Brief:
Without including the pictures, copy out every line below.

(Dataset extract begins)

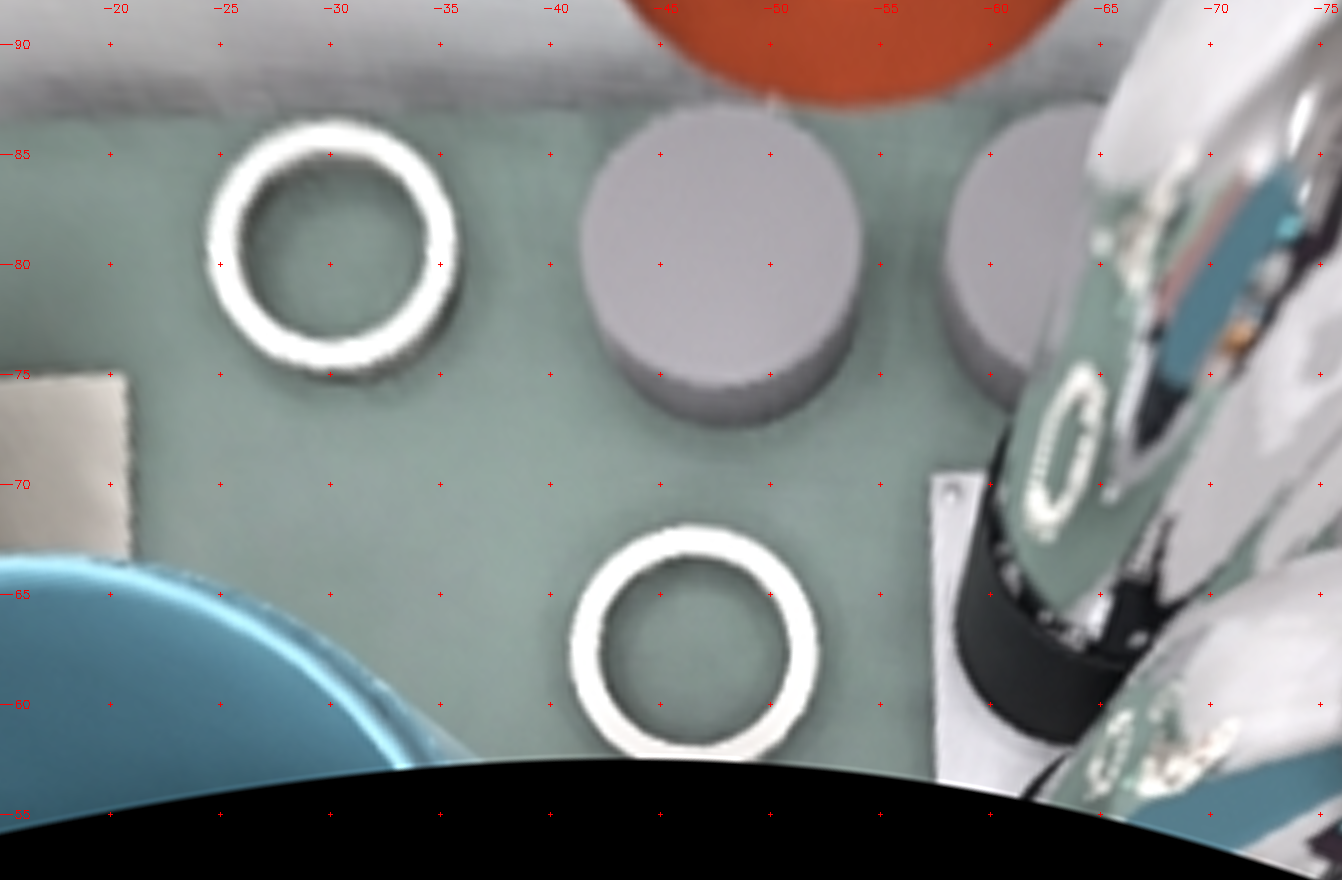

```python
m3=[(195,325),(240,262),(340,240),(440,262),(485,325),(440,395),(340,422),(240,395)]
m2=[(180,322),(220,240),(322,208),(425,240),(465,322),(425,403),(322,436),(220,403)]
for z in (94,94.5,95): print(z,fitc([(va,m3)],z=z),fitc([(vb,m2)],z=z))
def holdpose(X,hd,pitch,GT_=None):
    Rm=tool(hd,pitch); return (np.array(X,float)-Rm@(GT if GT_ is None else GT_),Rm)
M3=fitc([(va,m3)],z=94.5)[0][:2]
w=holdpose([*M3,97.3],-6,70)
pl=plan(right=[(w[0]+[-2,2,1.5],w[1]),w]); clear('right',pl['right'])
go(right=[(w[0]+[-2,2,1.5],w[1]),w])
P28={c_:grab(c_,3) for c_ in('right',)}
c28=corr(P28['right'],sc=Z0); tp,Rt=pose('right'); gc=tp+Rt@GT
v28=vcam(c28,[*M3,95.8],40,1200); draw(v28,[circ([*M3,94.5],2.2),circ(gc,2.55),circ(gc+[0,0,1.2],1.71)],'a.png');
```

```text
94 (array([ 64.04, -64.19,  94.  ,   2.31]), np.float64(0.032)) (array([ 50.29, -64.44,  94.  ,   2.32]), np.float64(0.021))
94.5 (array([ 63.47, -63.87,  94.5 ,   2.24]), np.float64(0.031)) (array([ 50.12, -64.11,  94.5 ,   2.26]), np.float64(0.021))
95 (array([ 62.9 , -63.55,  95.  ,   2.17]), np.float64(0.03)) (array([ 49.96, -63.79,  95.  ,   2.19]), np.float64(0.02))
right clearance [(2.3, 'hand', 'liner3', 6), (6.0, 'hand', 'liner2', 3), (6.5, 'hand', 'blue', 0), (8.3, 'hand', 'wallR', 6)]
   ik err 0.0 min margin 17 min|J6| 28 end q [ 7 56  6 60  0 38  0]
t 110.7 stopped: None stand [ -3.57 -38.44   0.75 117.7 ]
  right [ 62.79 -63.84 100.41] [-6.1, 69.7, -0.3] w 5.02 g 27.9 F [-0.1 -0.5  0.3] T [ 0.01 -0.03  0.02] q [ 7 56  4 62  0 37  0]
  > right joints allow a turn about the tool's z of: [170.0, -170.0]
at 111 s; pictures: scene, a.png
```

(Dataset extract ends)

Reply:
```python
m3=[(195,325),(240,262),(340,240),(440,262),(485,325),(440,395),(340,422),(240,395)]
m2=[(180,322),(220,240),(322,208),(425,240),(465,322),(425,403),(322,436),(220,403)]
for z in (94,94.5,95): print(z,fitc([(va,m3)],z=z),fitc([(vb,m2)],z=z))
def holdpose(X,hd,pitch,GT_=None):
    Rm=tool(hd,pitch); return (np.array(X,float)-Rm@(GT if GT_ is None else GT_),Rm)
M3=fitc([(va,m3)],z=94.5)[0][:2]
w=holdpose([*M3,97.3],-6,70)
pl=plan(right=[(w[0]+[-2,2,1.5],w[1]),w]); clear('right',pl['right'])
go(right=[(w[0]+[-2,2,1.5],w[1]),w])
P28={c_:grab(c_,3) for c_ in('right',)}
c28=corr(P28['right'],sc=Z0); tp,Rt=pose('right'); gc=tp+Rt@GT
v28=vcam(c28,[*M3,95.8],40,1200); draw(v28,[circ([*M3,94.5],2.2),circ(gc,2.55),circ(gc+[0,0,1.2],1.71)],'a.png');
```

```text
94 (array([ 64.04, -64.19,  94.  ,   2.31]), np.float64(0.032)) (array([ 50.29, -64.44,  94.  ,   2.32]), np.float64(0.021))
94.5 (array([ 63.47, -63.87,  94.5 ,   2.24]), np.float64(0.031)) (array([ 50.12, -64.11,  94.5 ,   2.26]), np.float64(0.021))
95 (array([ 62.9 , -63.55,  95.  ,   2.17]), np.float64(0.03)) (array([ 49.96, -63.79,  95.  ,   2.19]), np.float64(0.02))
right clearance [(2.3, 'hand', 'liner3', 6), (6.0, 'hand', 'liner2', 3), (6.5, 'hand', 'blue', 0), (8.3, 'hand', 'wallR', 6)]
   ik err 0.0 min margin 17 min|J6| 28 end q [ 7 56  6 60  0 38  0]
t 110.7 stopped: None stand [ -3.57 -38.44   0.75 117.7 ]
  right [ 62.79 -63.84 100.41] [-6.1, 69.7, -0.3] w 5.02 g 27.9 F [-0.1 -0.5  0.3] T [ 0.01 -0.03  0.02] q [ 7 56  4 62  0 37  0]
  > right joints allow a turn about the tool's z of: [170.0, -170.0]
at 111 s; pictures: scene, a.png
```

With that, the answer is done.